Riusciremo a fermarci prima dell’irreparabile?

di Gianmaria Spagnoletti

L’UNIONE EUROPEA, SMESSA LA RETORICA DELLA “PACE”, CORRE A DISTRIBUIRE ARMI A PIÙ NON POSSO. ANCHE L’ITALIA E’ COINVOLTA ED HA GIÀ AVUTO INGENTI DANNI ECONOMICI…

Scriviamo mentre tutti i mass media si stanno occupando della guerra fra Russia e Ucraina. In pochi giorni di conflitto si rischia già un’escalation globale. Ovviamente TV e giornali sono schierati tutti da una parte: quella di Zelensky, ambiguo capo di Stato ucraino sostenuto da tutti i poteri occidentali (e questo basta perché i mass media lo classifichino tra i “buoni”), mentre Putin viene presentato come il “Grande Satana”, “pazzo e visionario”.

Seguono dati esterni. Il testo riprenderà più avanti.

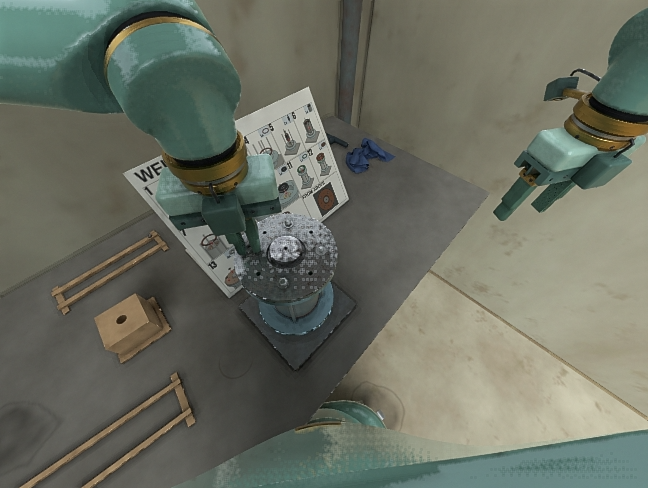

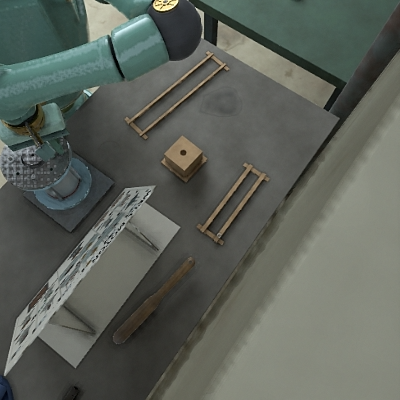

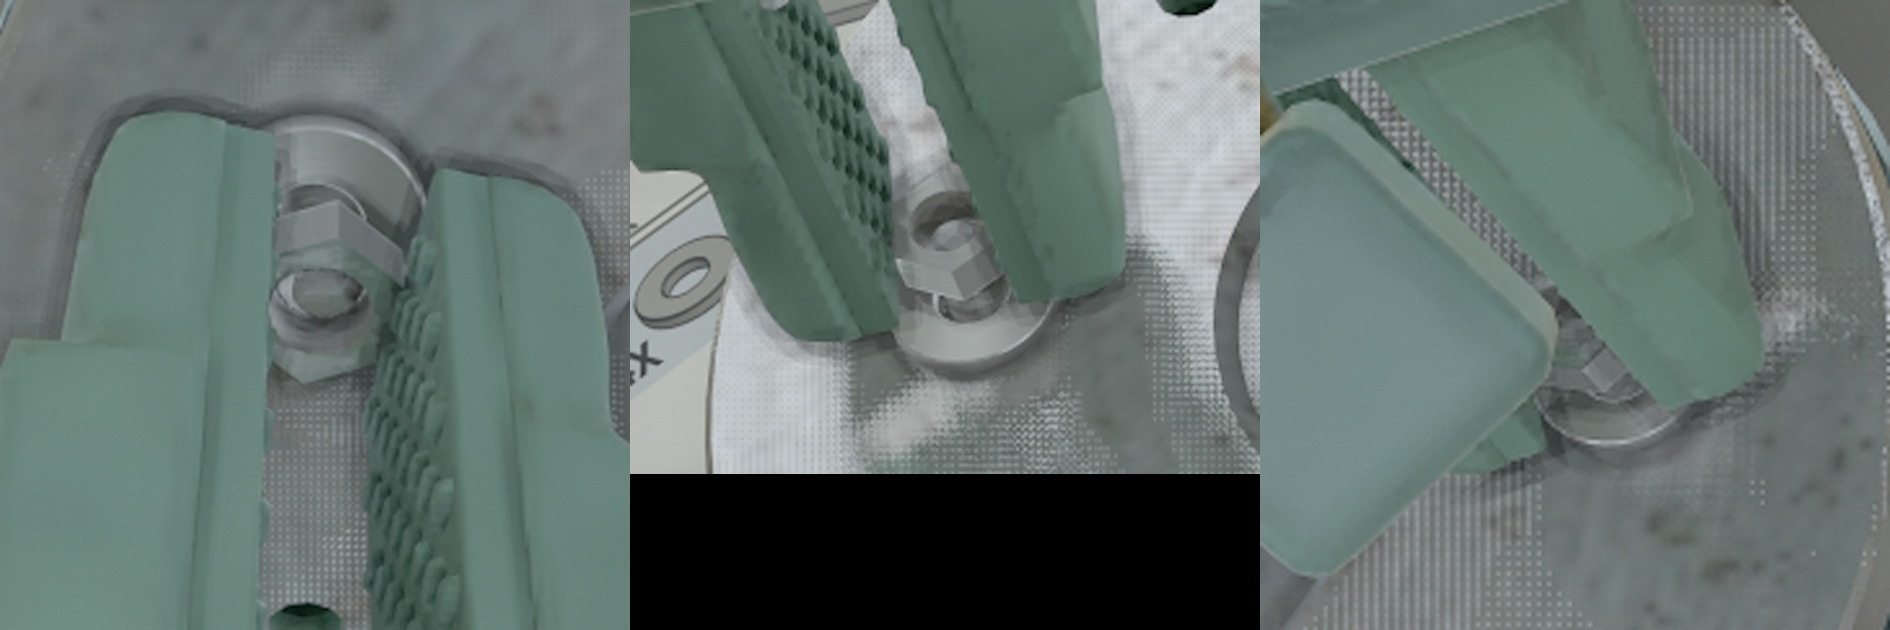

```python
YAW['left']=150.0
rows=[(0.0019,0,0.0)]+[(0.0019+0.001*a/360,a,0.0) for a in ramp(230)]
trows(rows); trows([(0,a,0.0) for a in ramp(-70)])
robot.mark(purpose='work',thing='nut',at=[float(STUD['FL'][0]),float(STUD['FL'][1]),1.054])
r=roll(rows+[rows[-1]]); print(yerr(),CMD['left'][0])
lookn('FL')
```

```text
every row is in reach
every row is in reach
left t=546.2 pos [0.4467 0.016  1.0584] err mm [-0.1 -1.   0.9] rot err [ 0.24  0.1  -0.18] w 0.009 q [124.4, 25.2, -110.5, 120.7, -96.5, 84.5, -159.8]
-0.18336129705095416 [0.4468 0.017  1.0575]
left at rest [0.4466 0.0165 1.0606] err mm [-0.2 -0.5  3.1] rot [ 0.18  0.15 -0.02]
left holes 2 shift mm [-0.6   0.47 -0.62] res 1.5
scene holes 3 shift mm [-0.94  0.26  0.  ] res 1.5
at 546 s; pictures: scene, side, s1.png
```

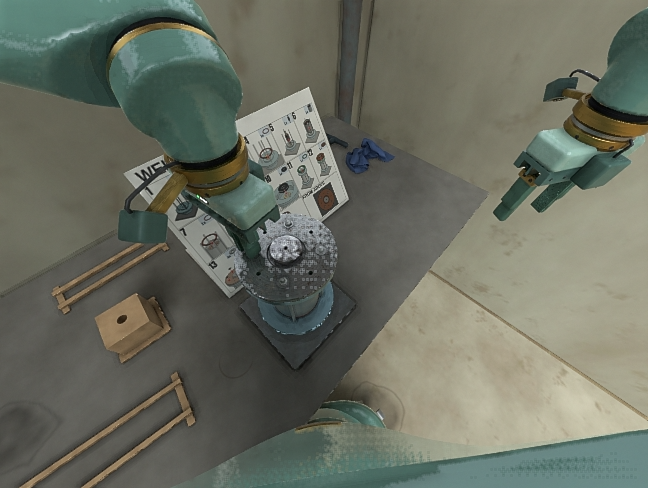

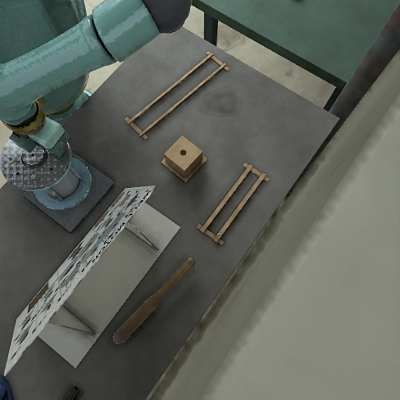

Dispiace infinitamente che il conflitto sia già costato migliaia di vite di russi e ucraini, ma è anche vero che la NATO (un’alleanza militare residuo della Guerra Fredda) ha continuato a espandersi inglobando Stati dell’ex Patto di Varsavia e installando batterie di missili a un tiro di schioppo dalla Russia (i missili possono coprire centinaia di Km e raggiungere Mosca in pochi minuti). Con ogni probabilità, facendo un maggiore ricorso alla diplomazia, questo conflitto si sarebbe potuto evitare.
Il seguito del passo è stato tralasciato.